Silvie Mahdal is a self-taught artist whose hyperrealistic charcoal drawings have quietly found resonance across the world. Her work is neither decorative nor provocative – it is a quiet act of presence.
Often large in scale and intimate in subject, her drawings are not created to impress, but to gently invite. Each piece may take over 100 hours to complete, yet what lingers is not the effort – it is the emotional stillness they carry. These are not drawings that speak loudly – they breathe.
Working solely with charcoal and charcoal pastel, she captures fragments of the female form with both precision and softness – a nape, a lock of hair, the curve of a shoulder. These everyday details, often overlooked, become vast inner landscapes through scale and silence.

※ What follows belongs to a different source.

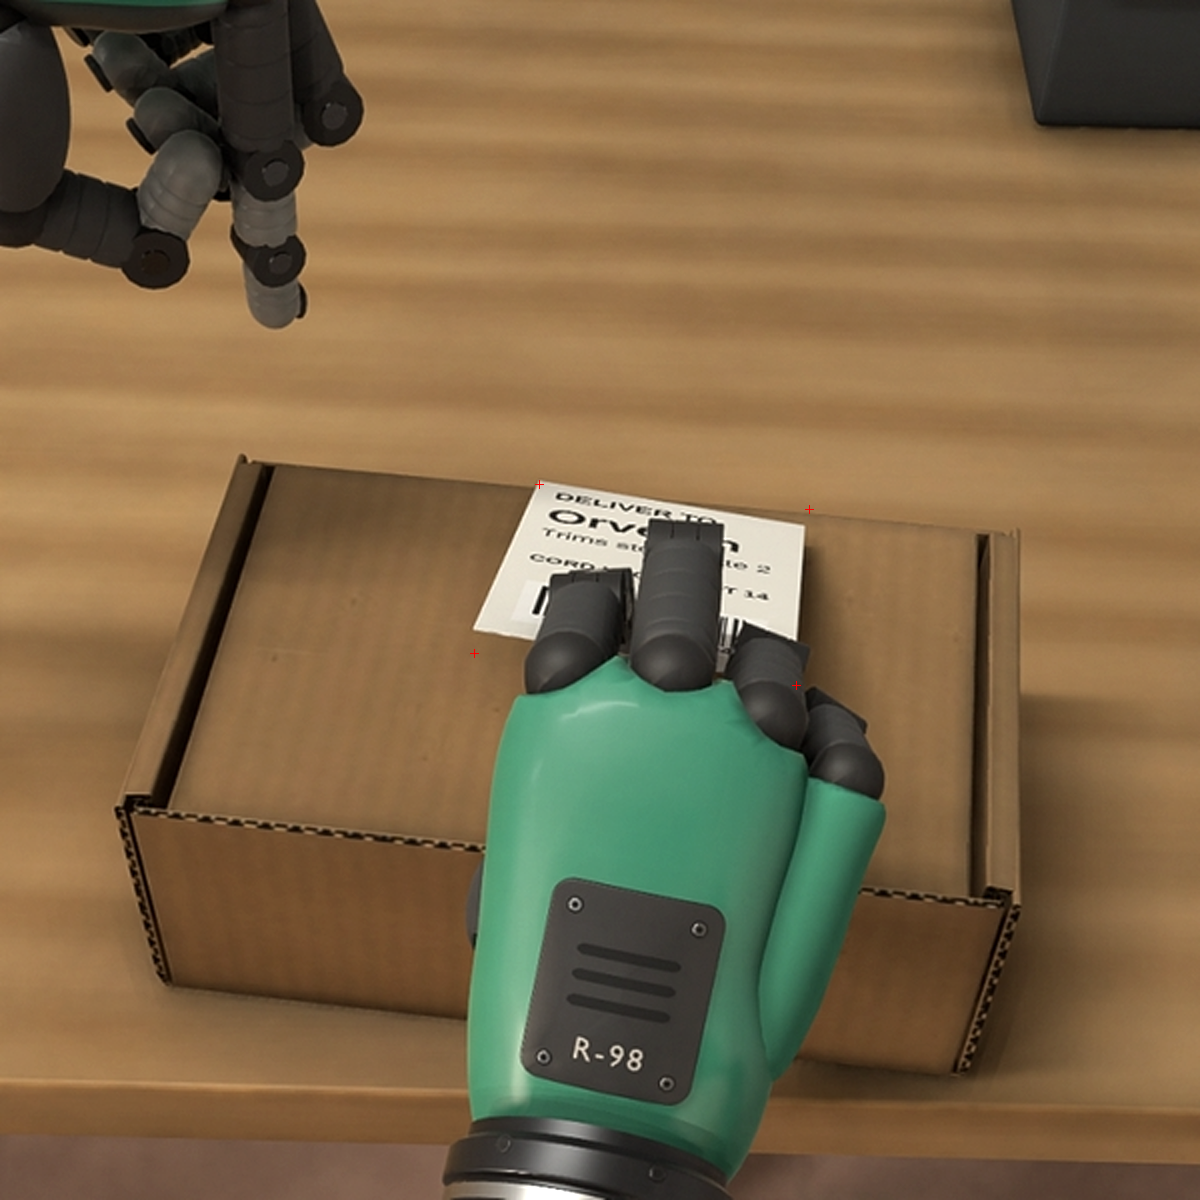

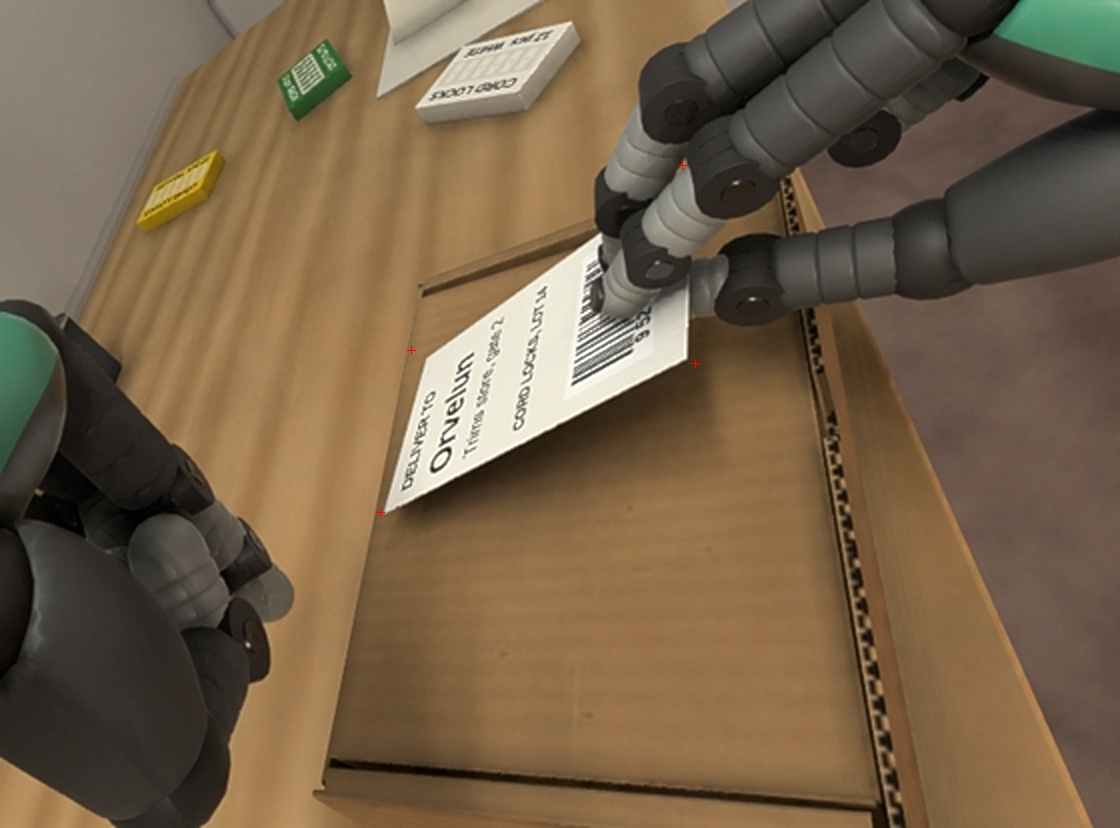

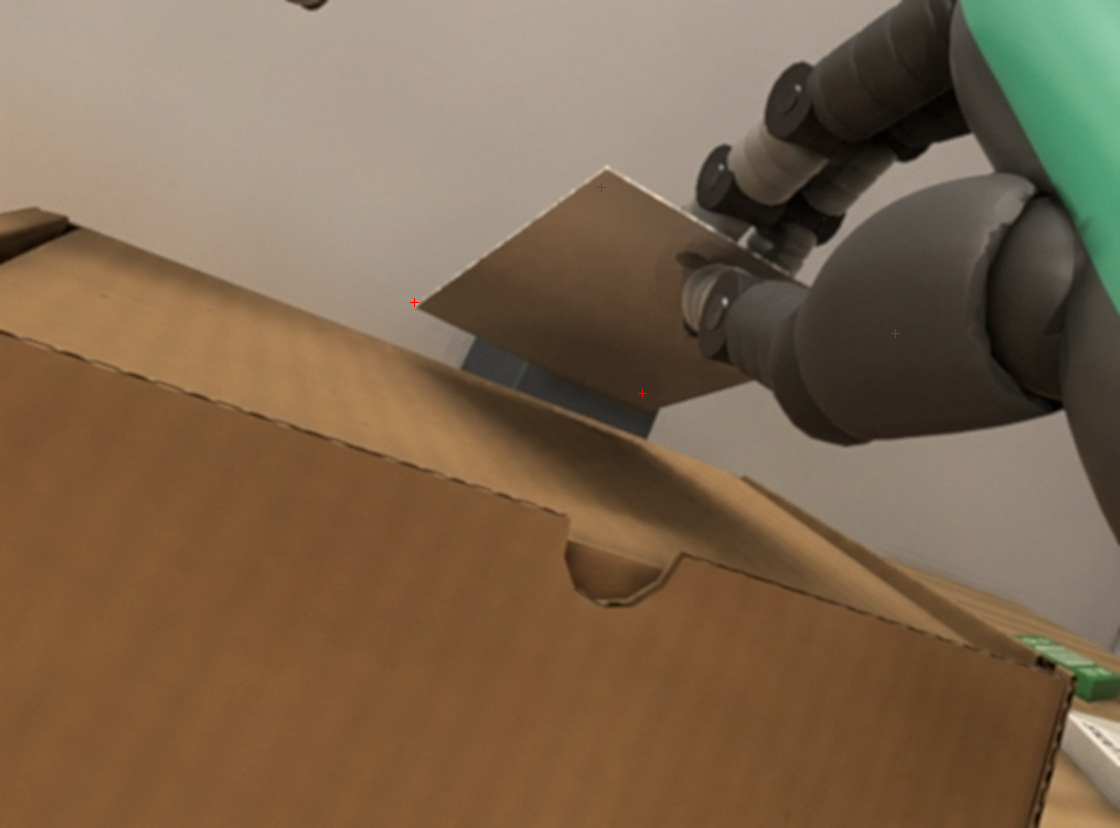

Silvie renders fragmented figures with meticulous softness. The contours are precise; the textures, lifelike. And yet – not everything is finished. There is no background. The subject exists in void – not to disappear, but to become more universal. The negative space around is the essence of the drawing. To breathe. Just to be for a while.
Her anonymity is not a loss – it is an invitation. By removing context, name, and setting, the figure sheds personal identity and becomes a quiet space for the subject herself and also the viewer’s own perception.
Having exhibited at the Venice Biennale (Personal Structures, 2024), she continues to define a space between realism and transcendence – a direction she calls “ethereal realism”. Her figures, faceless or turned away, create room for the viewer’s own reflection. They are neither symbols nor portraits – they are mirrors of innermost essence.
Collectors are drawn to her works not only because of their technique, but because they offer an experience. Her pieces live beyond the frame – they hold space. In interiors, they are not decoration – they are quiet companions.